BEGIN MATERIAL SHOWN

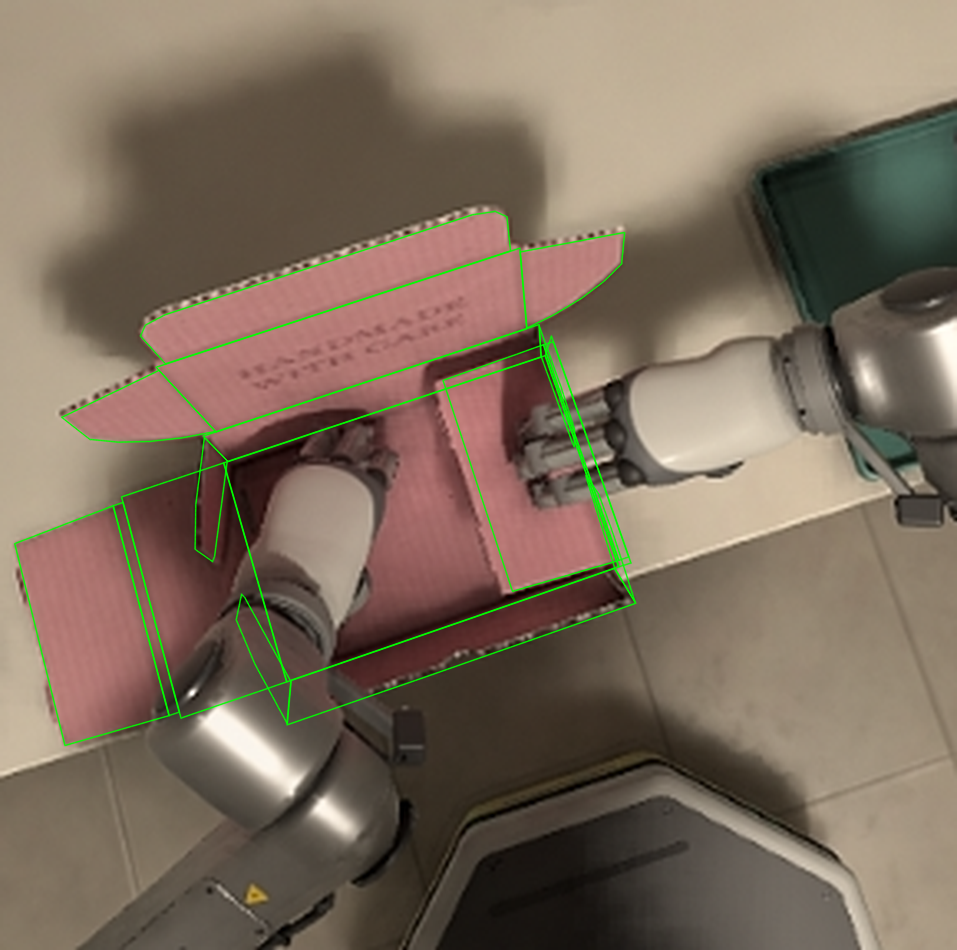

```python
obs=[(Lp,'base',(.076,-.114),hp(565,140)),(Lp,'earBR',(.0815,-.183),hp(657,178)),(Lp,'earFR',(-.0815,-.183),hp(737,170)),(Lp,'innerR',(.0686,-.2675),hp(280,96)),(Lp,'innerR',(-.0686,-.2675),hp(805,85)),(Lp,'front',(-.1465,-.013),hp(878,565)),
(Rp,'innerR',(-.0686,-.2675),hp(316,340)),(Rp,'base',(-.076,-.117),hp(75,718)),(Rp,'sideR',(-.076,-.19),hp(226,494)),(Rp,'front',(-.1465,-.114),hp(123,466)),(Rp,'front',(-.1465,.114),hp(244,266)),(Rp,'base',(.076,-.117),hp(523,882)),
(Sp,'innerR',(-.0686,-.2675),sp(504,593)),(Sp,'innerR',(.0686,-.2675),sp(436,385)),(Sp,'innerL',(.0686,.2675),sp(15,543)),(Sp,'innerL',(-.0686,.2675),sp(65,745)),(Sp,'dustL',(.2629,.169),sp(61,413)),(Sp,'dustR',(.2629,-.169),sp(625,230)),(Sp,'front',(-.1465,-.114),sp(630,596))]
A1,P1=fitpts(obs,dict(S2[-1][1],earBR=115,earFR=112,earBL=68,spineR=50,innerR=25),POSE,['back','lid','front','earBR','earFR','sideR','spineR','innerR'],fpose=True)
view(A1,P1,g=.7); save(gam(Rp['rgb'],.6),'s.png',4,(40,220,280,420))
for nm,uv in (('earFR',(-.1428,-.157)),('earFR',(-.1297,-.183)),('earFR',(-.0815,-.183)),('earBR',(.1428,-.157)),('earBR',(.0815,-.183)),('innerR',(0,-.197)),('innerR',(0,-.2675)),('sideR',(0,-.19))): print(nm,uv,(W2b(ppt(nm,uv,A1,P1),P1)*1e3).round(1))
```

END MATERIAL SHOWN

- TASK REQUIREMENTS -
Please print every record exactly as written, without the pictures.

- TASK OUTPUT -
```python
obs=[(Lp,'base',(.076,-.114),hp(565,140)),(Lp,'earBR',(.0815,-.183),hp(657,178)),(Lp,'earFR',(-.0815,-.183),hp(737,170)),(Lp,'innerR',(.0686,-.2675),hp(280,96)),(Lp,'innerR',(-.0686,-.2675),hp(805,85)),(Lp,'front',(-.1465,-.013),hp(878,565)),
(Rp,'innerR',(-.0686,-.2675),hp(316,340)),(Rp,'base',(-.076,-.117),hp(75,718)),(Rp,'sideR',(-.076,-.19),hp(226,494)),(Rp,'front',(-.1465,-.114),hp(123,466)),(Rp,'front',(-.1465,.114),hp(244,266)),(Rp,'base',(.076,-.117),hp(523,882)),
(Sp,'innerR',(-.0686,-.2675),sp(504,593)),(Sp,'innerR',(.0686,-.2675),sp(436,385)),(Sp,'innerL',(.0686,.2675),sp(15,543)),(Sp,'innerL',(-.0686,.2675),sp(65,745)),(Sp,'dustL',(.2629,.169),sp(61,413)),(Sp,'dustR',(.2629,-.169),sp(625,230)),(Sp,'front',(-.1465,-.114),sp(630,596))]
A1,P1=fitpts(obs,dict(S2[-1][1],earBR=115,earFR=112,earBL=68,spineR=50,innerR=25),POSE,['back','lid','front','earBR','earFR','sideR','spineR','innerR'],fpose=True)
view(A1,P1,g=.7); save(gam(Rp['rgb'],.6),'s.png',4,(40,220,280,420))
for nm,uv in (('earFR',(-.1428,-.157)),('earFR',(-.1297,-.183)),('earFR',(-.0815,-.183)),('earBR',(.1428,-.157)),('earBR',(.0815,-.183)),('innerR',(0,-.197)),('innerR',(0,-.2675)),('sideR',(0,-.19))): print(nm,uv,(W2b(ppt(nm,uv,A1,P1),P1)*1e3).round(1))
```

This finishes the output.